Lidar Processing Research

Background

Measuring changes in very shallow water using traditional acoustic survey methods can prove to be difficult and time consuming. Lidar is an alternative technique for efficiently surveying substantial areas of shallow water (e.g., entire back bay regions). Furthermore, newly developed topographic-bathymetric lidar [TBL] systems can simultaneously measure topography and bathymetry, making lidar ideal for seamlessly mapping large extents of coastline. In storm situations, the ability to rapidly collect bathymetric data in areas where deploying acoustic survey vessels would be dangerous makes lidar a key tool for emergency response.

Waveform Metrics

An example analysis of lidar waveforms in an area off Gerrish Island, NH Airborne Lidar Bathymetry [ALB] sensors can store their measurements as an entire sequence of interactions of the laser pulse with the environment, generating a waveform. The waveform is a time series of the received light intensity relative to time. In standard ALB surveying conditions, in which the water clarity and the water depths allow for detectable bottom returns, the interactions of the green laser pulse with the water surface, water column, and the seafloor are observed as two peaks in the green-channel waveforms (right). The shape of each return characterizes the water medium and the interfaces (air/water and bottom). The state-of-the-art TBL systems now being deployed in the Sandy-impacted region offer the potential to exploit these features and create new products supporting multiple uses.
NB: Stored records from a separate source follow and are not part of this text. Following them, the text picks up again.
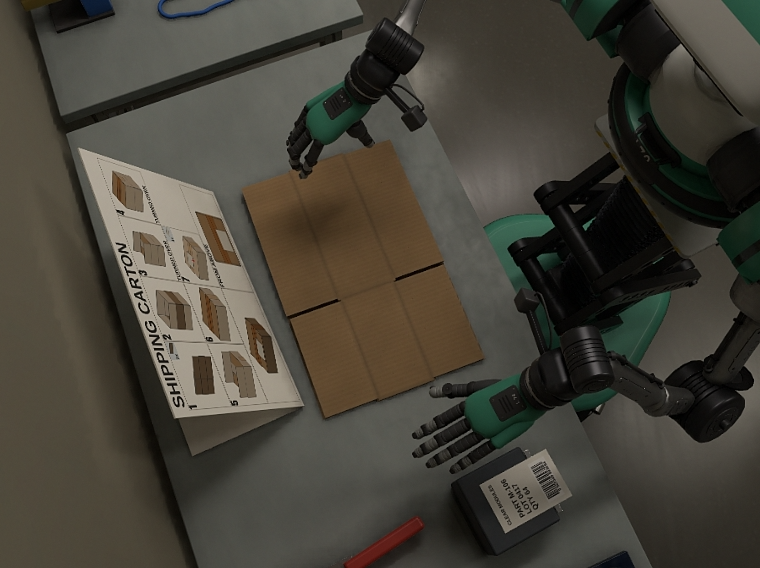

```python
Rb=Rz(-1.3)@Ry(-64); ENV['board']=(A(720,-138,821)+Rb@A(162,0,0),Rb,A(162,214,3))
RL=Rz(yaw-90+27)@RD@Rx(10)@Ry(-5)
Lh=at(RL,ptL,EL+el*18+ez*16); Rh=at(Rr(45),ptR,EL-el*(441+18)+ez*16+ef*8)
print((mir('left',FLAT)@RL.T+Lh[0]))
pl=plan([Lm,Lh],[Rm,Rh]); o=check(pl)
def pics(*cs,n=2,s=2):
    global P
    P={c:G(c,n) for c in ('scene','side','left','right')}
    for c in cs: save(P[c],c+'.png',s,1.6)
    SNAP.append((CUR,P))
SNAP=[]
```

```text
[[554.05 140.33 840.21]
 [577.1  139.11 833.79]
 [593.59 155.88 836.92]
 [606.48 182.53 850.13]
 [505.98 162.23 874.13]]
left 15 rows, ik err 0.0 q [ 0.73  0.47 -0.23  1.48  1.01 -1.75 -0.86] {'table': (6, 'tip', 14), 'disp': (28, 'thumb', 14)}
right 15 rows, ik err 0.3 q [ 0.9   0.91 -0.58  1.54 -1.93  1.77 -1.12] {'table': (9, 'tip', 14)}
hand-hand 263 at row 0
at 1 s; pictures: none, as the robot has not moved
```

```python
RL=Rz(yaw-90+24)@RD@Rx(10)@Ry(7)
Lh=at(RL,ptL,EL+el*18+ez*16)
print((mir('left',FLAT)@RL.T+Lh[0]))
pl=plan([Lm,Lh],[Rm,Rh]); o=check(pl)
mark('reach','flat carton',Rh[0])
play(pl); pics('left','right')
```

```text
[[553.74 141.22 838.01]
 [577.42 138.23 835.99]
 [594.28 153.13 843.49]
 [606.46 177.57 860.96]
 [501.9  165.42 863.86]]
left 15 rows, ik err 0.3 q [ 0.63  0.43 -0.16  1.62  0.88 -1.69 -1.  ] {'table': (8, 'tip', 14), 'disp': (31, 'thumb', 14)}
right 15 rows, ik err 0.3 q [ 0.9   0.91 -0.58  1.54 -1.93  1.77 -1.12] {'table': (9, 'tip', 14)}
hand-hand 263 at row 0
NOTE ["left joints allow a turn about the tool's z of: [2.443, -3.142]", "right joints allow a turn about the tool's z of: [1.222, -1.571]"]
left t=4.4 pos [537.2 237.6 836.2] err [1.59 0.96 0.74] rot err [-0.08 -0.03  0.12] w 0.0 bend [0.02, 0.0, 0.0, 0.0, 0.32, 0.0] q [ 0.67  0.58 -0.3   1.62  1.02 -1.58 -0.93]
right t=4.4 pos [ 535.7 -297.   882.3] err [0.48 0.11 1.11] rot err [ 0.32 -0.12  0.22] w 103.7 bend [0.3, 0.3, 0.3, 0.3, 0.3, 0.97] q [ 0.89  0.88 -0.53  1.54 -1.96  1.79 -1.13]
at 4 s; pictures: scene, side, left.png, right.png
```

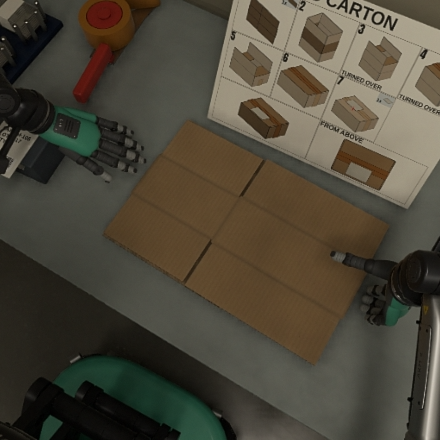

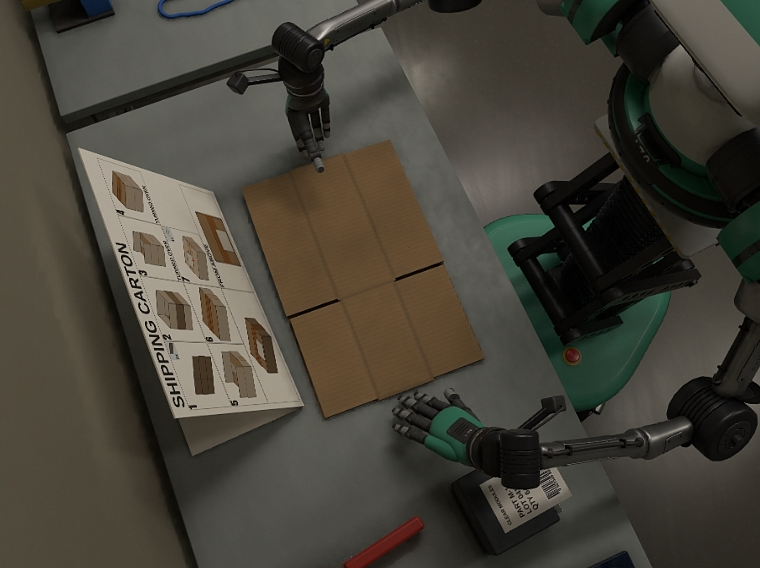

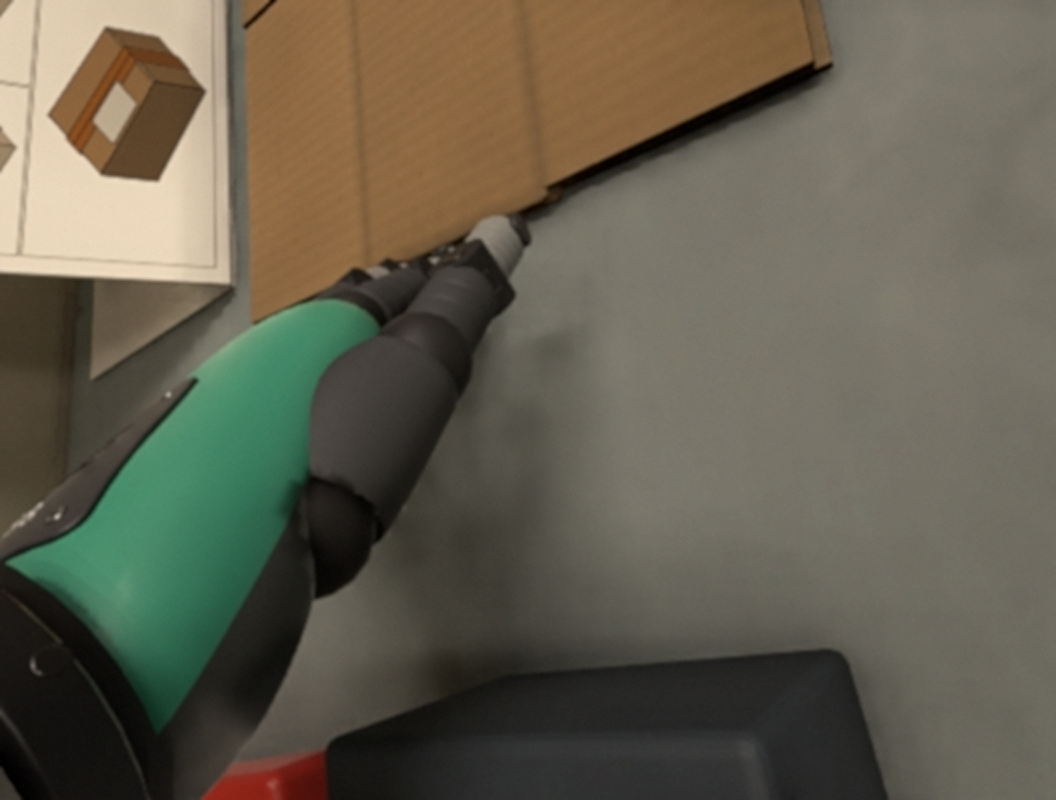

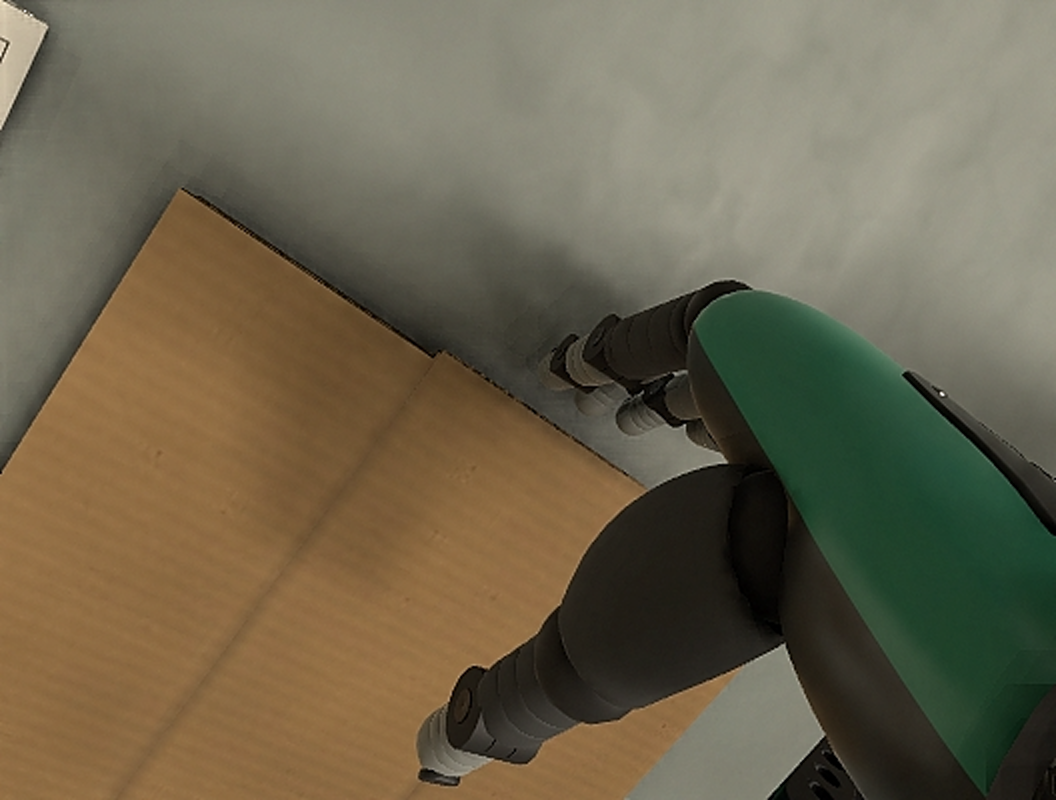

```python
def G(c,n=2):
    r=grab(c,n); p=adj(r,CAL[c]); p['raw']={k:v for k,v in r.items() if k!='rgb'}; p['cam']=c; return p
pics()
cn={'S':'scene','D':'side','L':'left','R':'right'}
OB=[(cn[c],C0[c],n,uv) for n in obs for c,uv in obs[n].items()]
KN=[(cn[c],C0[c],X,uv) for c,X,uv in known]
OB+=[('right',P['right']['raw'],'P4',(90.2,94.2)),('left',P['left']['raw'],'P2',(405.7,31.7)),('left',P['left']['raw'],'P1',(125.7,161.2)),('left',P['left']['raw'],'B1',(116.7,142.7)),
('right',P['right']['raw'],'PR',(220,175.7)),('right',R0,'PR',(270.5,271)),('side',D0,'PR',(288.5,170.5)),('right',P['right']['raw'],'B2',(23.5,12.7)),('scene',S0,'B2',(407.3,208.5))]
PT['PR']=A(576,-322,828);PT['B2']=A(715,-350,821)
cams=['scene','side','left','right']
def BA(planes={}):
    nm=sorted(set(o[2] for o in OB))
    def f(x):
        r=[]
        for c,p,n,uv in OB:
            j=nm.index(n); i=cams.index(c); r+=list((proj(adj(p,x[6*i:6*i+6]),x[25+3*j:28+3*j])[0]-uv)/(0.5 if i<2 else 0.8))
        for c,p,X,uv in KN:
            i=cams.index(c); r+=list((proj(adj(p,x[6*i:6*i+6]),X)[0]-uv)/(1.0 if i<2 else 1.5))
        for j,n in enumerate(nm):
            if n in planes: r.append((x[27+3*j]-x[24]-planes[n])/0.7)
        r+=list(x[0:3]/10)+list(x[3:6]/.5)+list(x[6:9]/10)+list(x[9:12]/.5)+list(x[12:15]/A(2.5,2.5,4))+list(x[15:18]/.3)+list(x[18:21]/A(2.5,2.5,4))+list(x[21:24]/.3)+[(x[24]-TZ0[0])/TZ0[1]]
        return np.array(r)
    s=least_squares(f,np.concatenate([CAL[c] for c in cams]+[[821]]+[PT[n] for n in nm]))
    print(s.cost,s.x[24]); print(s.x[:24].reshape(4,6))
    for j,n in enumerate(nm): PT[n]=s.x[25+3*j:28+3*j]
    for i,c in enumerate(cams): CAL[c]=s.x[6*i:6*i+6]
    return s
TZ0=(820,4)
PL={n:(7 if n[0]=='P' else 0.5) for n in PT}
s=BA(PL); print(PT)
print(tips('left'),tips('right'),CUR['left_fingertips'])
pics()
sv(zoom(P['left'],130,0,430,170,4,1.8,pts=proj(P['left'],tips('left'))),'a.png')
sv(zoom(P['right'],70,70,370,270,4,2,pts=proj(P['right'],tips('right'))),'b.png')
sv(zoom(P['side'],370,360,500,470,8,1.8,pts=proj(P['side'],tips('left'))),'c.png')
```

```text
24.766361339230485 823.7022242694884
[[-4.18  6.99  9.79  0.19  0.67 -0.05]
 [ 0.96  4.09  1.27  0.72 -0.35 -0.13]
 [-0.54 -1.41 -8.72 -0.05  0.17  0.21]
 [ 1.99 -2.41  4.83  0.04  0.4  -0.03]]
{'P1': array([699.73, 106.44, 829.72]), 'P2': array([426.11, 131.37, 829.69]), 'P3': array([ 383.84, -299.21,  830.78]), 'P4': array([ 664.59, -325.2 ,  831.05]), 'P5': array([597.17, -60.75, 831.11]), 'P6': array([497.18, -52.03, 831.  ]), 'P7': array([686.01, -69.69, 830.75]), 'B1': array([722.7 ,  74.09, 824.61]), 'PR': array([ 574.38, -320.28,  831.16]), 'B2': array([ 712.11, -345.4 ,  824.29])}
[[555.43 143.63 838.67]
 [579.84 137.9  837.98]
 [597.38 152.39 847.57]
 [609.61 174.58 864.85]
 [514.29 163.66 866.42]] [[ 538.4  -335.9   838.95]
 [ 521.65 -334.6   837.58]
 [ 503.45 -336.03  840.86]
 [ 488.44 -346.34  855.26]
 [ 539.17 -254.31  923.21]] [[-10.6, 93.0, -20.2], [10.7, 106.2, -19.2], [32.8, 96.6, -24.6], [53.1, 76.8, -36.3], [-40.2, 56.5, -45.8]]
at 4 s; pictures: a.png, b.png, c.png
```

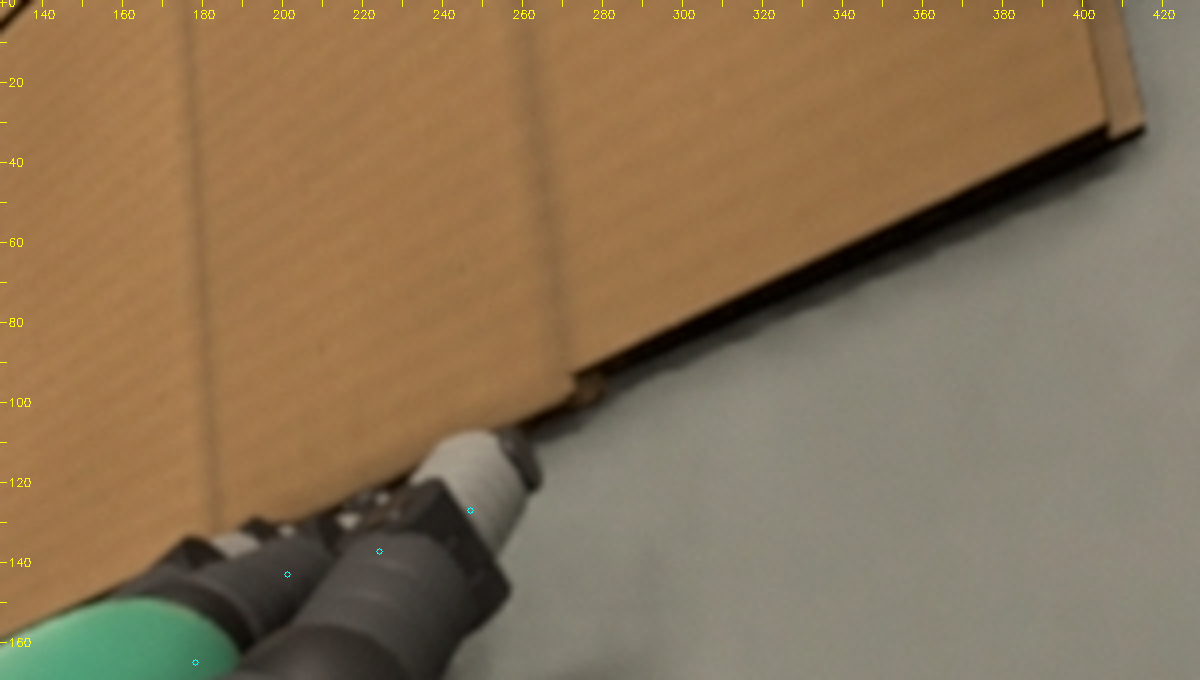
However, extraction of enhanced information typically requires applying sophisticated digital signal processing to lidar waveforms. Many organizations that stand to benefit from these new products simply do not have this level of processing expertise, let alone access to the raw lidar waveform data. To address this challenge, we are investigating the ability to extract a number of simple, computationally efficient waveform features upstream in the processing workflow, such that they can be provided to end-users as new Integrated Ocean and Coastal Mapping multi-use products. These features will include waveform slopes, integrals, amplitudes, and statistical moments.

Shoreline Extraction

Preliminary analysis of shoreline change due to Super Storm Sandy in Barnegat Bay, NJ Lidar data can be used to measure shoreline change and also analyze patterns of erosion and deposition (right: effects of Super Storm Sandy on shoreline in Barnegat Bay, NJ). We are developing methods that will allow for more precise and rapid monitoring of these changes. These methods can be developed into a tool that can be utilized by government officials and engineers for future coastal planning and storm mitigation measures. The general public can also benefit from these results by becoming better informed of how future storm events may affect their coastal homes and communities. We are developing methodologies for shoreline change analyses, and analysis of erosion and deposition in the Sandy-impacted region using TBL surveys collected before and after the storm by NOAA and JALBTCX partner agencies (e.g., USGS and USACE). In order to include water bodies that were also impacted by Super Storm Sandy, such as estuaries and wetlands, we are testing the ability to extend NGS’s lidar shoreline mapping procedures into broader coastal areas. We are investigating various methods for conducting shoreline change analysis in the Sandy-impacted region using shorelines extracted from the lidar data, with horizontal uncertainty being estimated for a portion of TBL survey data to test the ability of the Monte Carlo estimation method.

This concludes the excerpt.